You can read some press on the album here, here, and here. Watch some videos of songs from the album towards the bottom of the page....
DISC ONE. Country Radio – Gypsy Queen/ Axiom – Arkansas Grass/ Russell Morris – Lay In The Graveyard /Brian Cadd & Don Mudie – Show Me The Way/ The Dingoes – Starting Today /Flying Circus – The Longest Day /Anne Kirkpatrick – Feel A Whole Lot Better /Third Union Band – Hyway Ryder/ Richard Clapton – Down The Road/ Home – Forget Me Not/ John J Francis – Play Mumma, Sing Me A Song /Carrl & Janie Myriad – Back In The Wildwoods Again /Fotheringay (feat. Trevor Lucas) – The Ballad Of Ned Kelly/ Quinn – The Mighty Quinn/ Bluestone – Wind And Rain /Sundown – Outback Dan/ Saltbush – Brown Bottle Blues /Uncle Bob’s Band – Mr Domestic/ Digby Richards – People Call Me Country Lee Conway – I Just Didn’t Hear /Johnny Chester – Midnight Bus /Daddy Cool – Just As Long As We’re Together /Gary Young’s Hot Dog – Rock-a-Billy Beatin’ Boogie Band /Autodrifters – The Birth of The Ute
DISC TWO. Billy Thorpe & The Aztecs – Cigarettes & Whiskey /The Dingoes – Boy On The Run /Cold Chisel – Khe Sanh/ Stars – Land Of Fortune /Fraternity (feat. Bon Scott) – Summerville /Chain – Show Me Home/ Axiom – Ford’s Bridge/ Broderick Smith – She’s Gone /Johnny Chester – Glory Glory (I’ll Be Back To See The Storey Bridge)/ Laurie Allen Revue – Not Born To Follow /Gary Shearston – Faded Streets, Windy Weather /Margret RoadKnight – Girls In Our Town /Doug Ashdown – Winter In America/ Ross Ryan – I Don’t Want To Know About It/ Russell Morris – Alcohol Farm /Ray Brown/Moonstone – Call Me A Drifter/ Flying Circus – Silvertown Girl /Tymepiece – Sweet Release /Autumn – Falling /Max Merritt & the Meteors – Slippin’ Away /Little River Band – It’s a Long Way There /Hot Knives (feat.

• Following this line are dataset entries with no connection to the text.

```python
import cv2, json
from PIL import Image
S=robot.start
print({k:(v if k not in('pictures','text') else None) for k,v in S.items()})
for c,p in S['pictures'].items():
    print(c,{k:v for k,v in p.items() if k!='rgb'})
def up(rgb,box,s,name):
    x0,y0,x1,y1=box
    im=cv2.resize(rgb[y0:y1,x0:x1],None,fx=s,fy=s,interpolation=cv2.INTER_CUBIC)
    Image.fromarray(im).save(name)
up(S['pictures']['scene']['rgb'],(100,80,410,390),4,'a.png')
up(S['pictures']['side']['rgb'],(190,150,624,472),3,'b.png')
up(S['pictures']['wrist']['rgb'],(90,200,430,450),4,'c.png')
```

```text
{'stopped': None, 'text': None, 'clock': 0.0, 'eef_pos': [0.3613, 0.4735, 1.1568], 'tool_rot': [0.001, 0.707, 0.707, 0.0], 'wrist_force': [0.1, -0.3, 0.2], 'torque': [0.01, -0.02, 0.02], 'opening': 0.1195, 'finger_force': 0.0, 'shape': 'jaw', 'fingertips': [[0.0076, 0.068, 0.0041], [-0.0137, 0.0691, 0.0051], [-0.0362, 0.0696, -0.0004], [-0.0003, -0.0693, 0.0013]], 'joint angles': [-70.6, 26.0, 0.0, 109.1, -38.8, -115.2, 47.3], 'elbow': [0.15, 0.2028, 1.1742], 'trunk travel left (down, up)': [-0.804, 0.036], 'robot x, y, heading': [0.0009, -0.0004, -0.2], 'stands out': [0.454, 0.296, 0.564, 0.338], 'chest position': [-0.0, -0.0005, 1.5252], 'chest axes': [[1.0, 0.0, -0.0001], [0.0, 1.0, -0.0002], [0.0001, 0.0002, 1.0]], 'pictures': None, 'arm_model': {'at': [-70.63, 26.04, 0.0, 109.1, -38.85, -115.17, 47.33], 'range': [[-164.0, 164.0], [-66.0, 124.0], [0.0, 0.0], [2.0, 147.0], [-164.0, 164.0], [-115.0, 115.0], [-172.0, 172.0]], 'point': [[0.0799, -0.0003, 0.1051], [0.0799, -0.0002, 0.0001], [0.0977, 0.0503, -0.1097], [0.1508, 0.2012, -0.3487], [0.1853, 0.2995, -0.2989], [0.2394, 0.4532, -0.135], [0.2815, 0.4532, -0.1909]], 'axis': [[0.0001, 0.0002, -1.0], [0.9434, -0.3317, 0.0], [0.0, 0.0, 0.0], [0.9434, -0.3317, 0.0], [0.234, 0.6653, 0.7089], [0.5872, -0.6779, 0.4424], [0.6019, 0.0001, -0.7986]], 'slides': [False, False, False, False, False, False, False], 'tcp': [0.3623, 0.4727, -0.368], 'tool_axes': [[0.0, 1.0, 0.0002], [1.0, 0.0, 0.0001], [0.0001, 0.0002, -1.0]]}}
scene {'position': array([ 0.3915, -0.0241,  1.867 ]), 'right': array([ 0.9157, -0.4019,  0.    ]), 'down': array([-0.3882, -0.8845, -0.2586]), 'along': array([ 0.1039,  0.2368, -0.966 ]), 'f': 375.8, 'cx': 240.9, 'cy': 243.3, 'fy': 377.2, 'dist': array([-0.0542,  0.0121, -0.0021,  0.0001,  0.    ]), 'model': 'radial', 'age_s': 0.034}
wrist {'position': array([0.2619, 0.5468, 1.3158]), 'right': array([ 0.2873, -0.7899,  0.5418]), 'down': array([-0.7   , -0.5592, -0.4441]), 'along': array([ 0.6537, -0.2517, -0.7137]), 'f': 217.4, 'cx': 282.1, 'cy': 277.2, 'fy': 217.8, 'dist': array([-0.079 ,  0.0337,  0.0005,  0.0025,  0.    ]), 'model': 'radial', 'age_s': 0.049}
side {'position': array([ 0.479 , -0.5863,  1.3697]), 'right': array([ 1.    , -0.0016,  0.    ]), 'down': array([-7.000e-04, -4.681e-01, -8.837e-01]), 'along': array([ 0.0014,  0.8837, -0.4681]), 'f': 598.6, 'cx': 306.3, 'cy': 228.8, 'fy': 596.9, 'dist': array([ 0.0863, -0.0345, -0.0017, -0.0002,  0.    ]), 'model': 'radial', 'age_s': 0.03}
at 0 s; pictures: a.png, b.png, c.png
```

Greg Quill) – Wintersong
LINER NOTES SAMPLE:
Two gigs I saw in the mid-70s that shaped my musical path: Country Radio in Brisbane around 1973, and the Dingoes in Melbourne in 1975. I can date the Dingoes’ show precisely because I’d hitchhiked down to Melbourne from Brisbane, and on that same trip I also went to Festival Hall to see Lou Reed on his second Australian tour, and I know that was on 29 July, 1975 because the internet tells me so. I was just a gormless teenager who knew nothing about anything. I went along to the Reefer Cabaret or one of those hippie joints to see the Dingoes because I’d loved their chart hit of the year before, ‘Way Out West’, and mostly what I remember was being blown away by the mere fact that a gig like that even existed.
It couldn’t have happened in Brisbane. Australia was enjoying a cultural renaissance in the early 70s – the late 60s we didn’t get, as the orthodox history has it – but in Brisbane, hillbilly dictator Joh Bjelke-Peterson had virtually ensured young people had little else to do but mount illegal street marches by driving live music out of town. You could go and see the big international acts, from Zappa to Zeppelin, within the controllable confines of Festival Hall, but you had to scrabble around to see local bands. I remember seeing Johnny O’Keefe and Blackfeather at a weird little rock festival at Lone Pine Koala Sanctuary, and seeing Billy Thorpe and the Aztecs and the Coloured Balls, plus the Sunbury movie, at the very proper SGIO Theatre.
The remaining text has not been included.